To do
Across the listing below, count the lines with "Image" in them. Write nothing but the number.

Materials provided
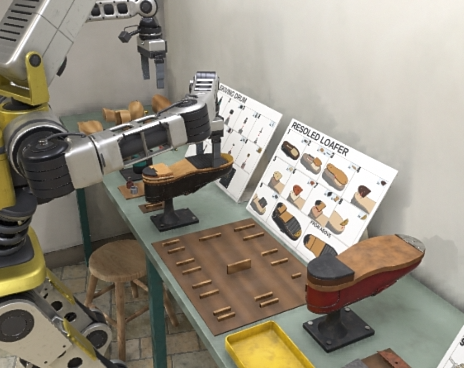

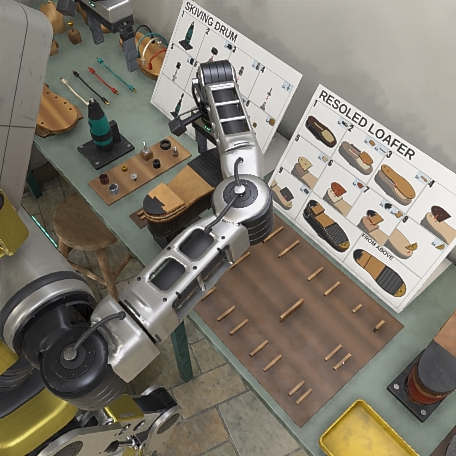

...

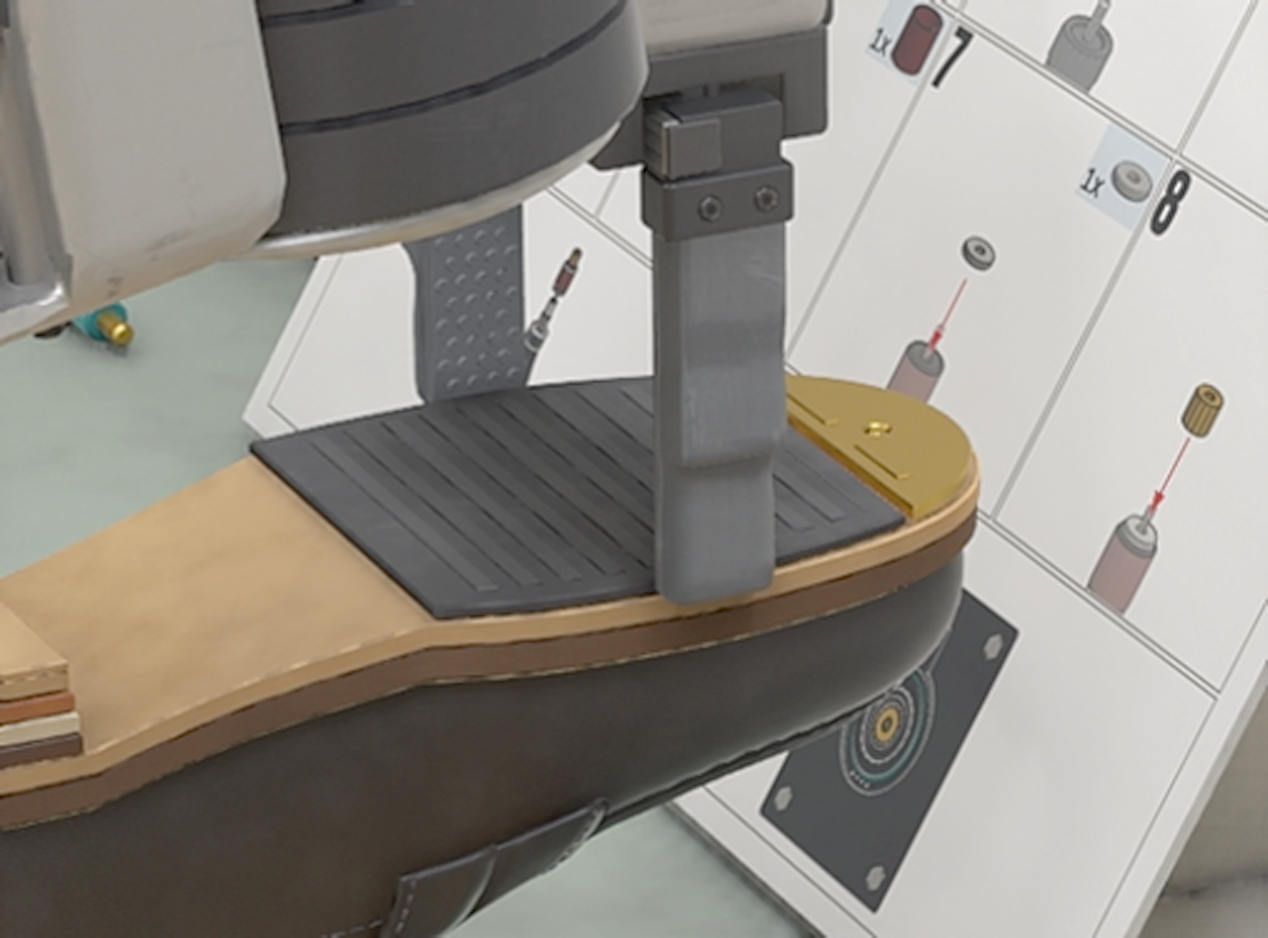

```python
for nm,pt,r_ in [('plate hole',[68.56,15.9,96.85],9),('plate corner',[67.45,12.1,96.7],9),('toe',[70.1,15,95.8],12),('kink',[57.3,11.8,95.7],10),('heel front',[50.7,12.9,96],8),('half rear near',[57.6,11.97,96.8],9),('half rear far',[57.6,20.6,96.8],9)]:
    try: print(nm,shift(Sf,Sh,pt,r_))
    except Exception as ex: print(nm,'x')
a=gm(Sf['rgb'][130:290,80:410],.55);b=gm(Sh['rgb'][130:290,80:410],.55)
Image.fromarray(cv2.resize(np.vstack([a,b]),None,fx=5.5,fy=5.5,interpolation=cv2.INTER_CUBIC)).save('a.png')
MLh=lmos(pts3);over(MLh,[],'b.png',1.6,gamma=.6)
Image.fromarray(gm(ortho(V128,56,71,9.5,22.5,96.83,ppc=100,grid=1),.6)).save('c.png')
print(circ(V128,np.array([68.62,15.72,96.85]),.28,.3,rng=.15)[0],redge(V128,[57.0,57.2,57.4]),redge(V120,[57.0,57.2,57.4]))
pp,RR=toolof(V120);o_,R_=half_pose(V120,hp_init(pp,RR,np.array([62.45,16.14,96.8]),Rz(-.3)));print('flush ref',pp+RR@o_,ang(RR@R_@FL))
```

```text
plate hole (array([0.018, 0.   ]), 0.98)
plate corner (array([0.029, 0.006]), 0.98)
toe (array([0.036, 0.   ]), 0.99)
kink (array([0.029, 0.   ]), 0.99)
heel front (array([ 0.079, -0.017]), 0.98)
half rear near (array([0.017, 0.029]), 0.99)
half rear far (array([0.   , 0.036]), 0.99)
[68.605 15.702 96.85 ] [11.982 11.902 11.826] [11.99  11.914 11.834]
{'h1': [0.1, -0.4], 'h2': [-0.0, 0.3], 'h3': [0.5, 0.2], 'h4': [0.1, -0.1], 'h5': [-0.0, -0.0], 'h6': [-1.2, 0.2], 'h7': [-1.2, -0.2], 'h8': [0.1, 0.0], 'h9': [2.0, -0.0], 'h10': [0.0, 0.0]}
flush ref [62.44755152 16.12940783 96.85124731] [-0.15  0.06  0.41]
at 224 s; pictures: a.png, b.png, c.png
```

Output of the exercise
2